A sudden yell from the field might have meant Nyle hadn’t heard my answer, I supposed, but the keenness in his steely gray eyes made me doubt that. Was this just a random encounter, I wondered, or did we have some hounds who’d picked up our own scent while we were nose down for another quarry?

“Sorry, friend, but it’s not mine to sell.”

I took care to color my words with boredom rather than betray any suspicion and turned back to the game. Things were starting to heat up as a dispute broke out over whether or not a muleteer had stepped over the throwing line before the staff had left his hand.

“You could make your patron a coffer full of gold. Think about it; there’d be a decent purse in it for yourself, best part of a season’s pay.”

“No thanks.”

There was a cry from the field as one of the locals threw a punch and a shout went up for Nyle.

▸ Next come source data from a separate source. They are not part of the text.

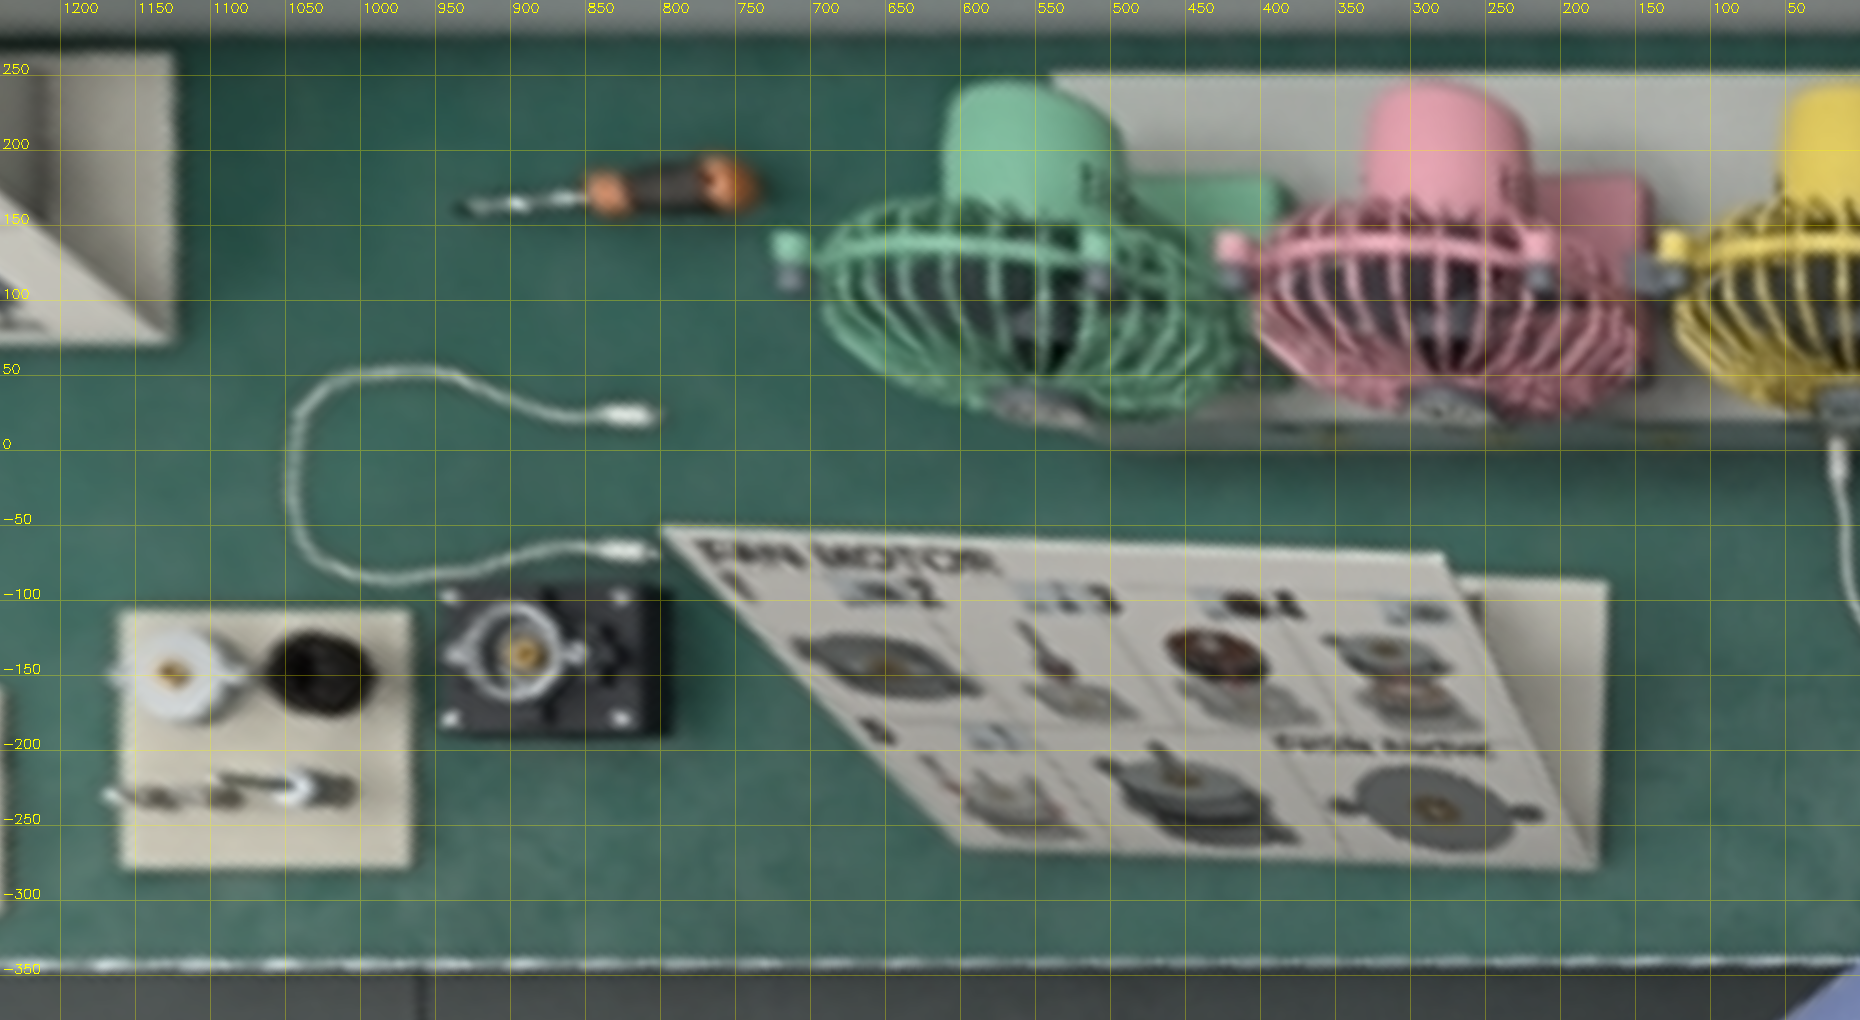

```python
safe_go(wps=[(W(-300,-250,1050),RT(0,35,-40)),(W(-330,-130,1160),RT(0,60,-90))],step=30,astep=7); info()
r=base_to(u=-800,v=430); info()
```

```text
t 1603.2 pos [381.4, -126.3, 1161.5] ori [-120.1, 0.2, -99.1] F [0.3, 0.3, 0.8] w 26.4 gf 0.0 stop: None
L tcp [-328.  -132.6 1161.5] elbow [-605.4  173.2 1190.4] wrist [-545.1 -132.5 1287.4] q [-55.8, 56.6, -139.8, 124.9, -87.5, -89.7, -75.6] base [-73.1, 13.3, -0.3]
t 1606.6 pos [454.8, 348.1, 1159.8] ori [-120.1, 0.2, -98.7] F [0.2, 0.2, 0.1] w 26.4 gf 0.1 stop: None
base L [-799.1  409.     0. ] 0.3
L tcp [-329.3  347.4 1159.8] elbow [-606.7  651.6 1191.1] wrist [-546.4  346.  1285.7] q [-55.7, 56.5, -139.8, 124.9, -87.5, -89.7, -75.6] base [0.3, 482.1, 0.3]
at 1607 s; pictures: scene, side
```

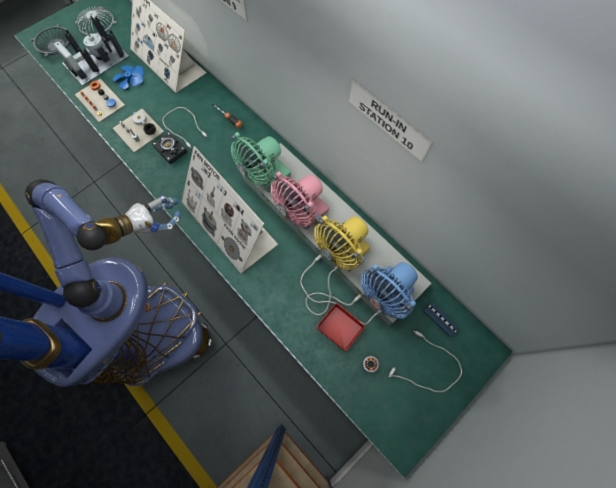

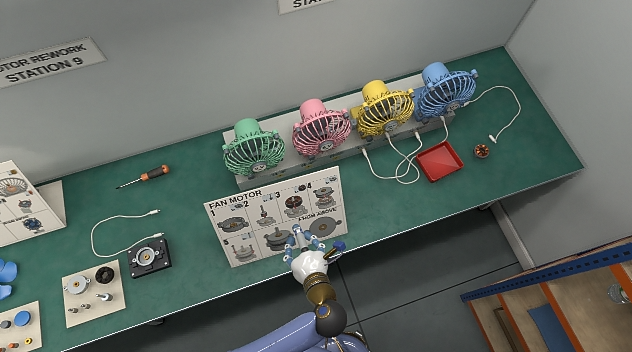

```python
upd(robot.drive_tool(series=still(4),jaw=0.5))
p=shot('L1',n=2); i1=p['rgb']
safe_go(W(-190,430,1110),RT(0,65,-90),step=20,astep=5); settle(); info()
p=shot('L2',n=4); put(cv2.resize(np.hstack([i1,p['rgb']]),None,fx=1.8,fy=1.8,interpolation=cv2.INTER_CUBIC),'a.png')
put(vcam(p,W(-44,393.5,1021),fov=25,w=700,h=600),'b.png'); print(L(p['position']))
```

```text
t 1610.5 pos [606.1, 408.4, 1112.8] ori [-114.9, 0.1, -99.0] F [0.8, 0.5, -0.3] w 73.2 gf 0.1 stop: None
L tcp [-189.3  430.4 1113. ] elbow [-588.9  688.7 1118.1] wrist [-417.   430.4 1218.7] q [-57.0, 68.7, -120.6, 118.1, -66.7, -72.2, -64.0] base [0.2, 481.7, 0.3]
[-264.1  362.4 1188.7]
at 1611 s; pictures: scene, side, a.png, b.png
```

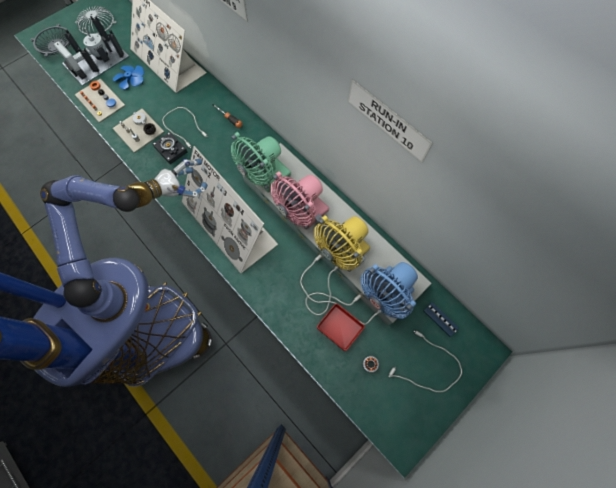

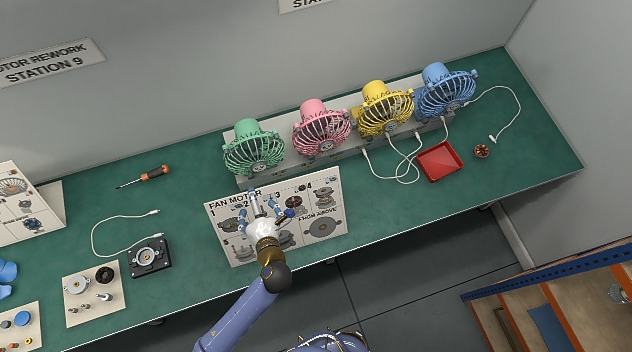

His broad nostrils flared briefly in ill-disguised irritation.

“I’ll see you later.” He tried for an affable smile but his eyes were still hard; clearly a man not about to take a refusal as final.

He vaulted over the rail and was drawn into the game, leaving me to ponder this odd conversation. A great roar went up and I saw Nyle had the staff and was running with it. He was surprisingly agile for such a big man and when some luckless turnip-herder tried to grab the wood he threw the man off with a twist of the staff that sent him spinning into the gathering crowd.

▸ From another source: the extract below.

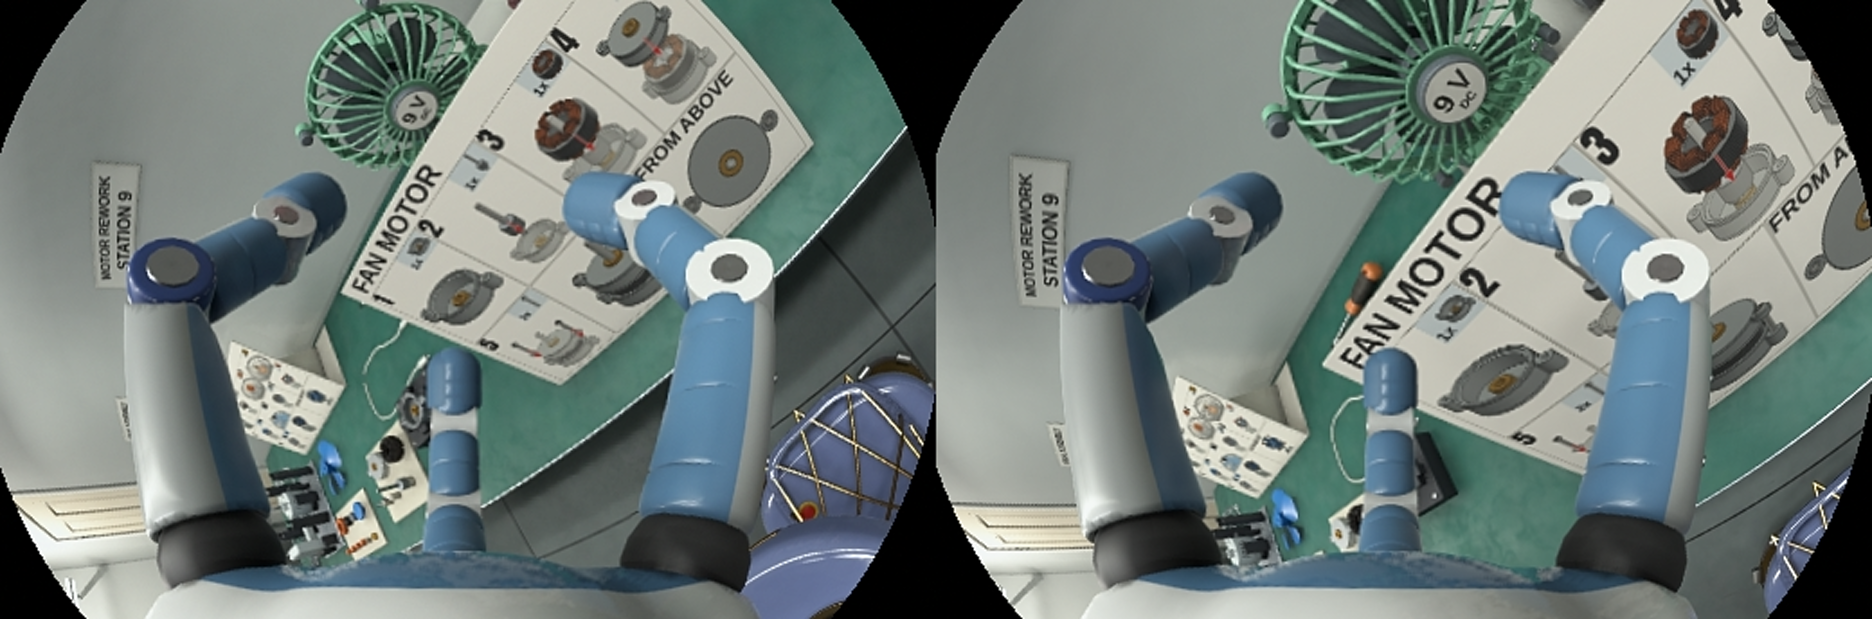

“Nicely done! That’s a Gidestan move; no wonder they haven’t seen it around here before.” Halice pushed her way through the increasingly dense crowd and leaned heavily on the rail beside me.

I wondered what Nyle had been doing in Gidesta; he didn’t look like a miner, a trapper or a logger, which is pretty much all there is to do in the northern mountains. His accent wasn’t Gidestan either. I shook it off as irrelevant.

“Where’s Livak?”

“Taking bets.” Halice pointed across the paddock and I saw Livak’s coppery head in the middle of an eager cluster of people waving purses.

“What’s she giving them?”

“Two wins five for the mule train, three wins seven for the locals,” said Halice, watching the game thoughtfully. “Better if they win by more than five heads.”

“Heads?” I was puzzled.

Halice pointed to one of the bladders swaying a little in the breeze.

“The Mountain Men are supposed to have used heads taken in battle when they invented the game. Sorgren says it’s the way they used to keep their fighting skills sharp. He swears his grandfather could remember seeing it played with the heads of some miners who’d pushed too far into the mountains, and I’ve seen pig’s heads used in western Gidesta.”

There was a suspicion of relish in Halice’s voice as she glanced sideways to see how I would react to this.

I laughed with a grimace. “Messy!”

A group of the farmers seemed to have got themselves in step at last and managed to bring the game down to our end of the paddock. Five of them concentrated on flattening any muleteer who came within grabbing range and so their man managed to send the staff curling through the air to split the bladder clean in half.

“Have you found anyone who’s come across the Elietimm on the road?”

Halice didn’t hear me so I had to nudge her in the ribs and repeat myself, trying not to speak too loudly despite the cover offered by the noise of the crowd all around.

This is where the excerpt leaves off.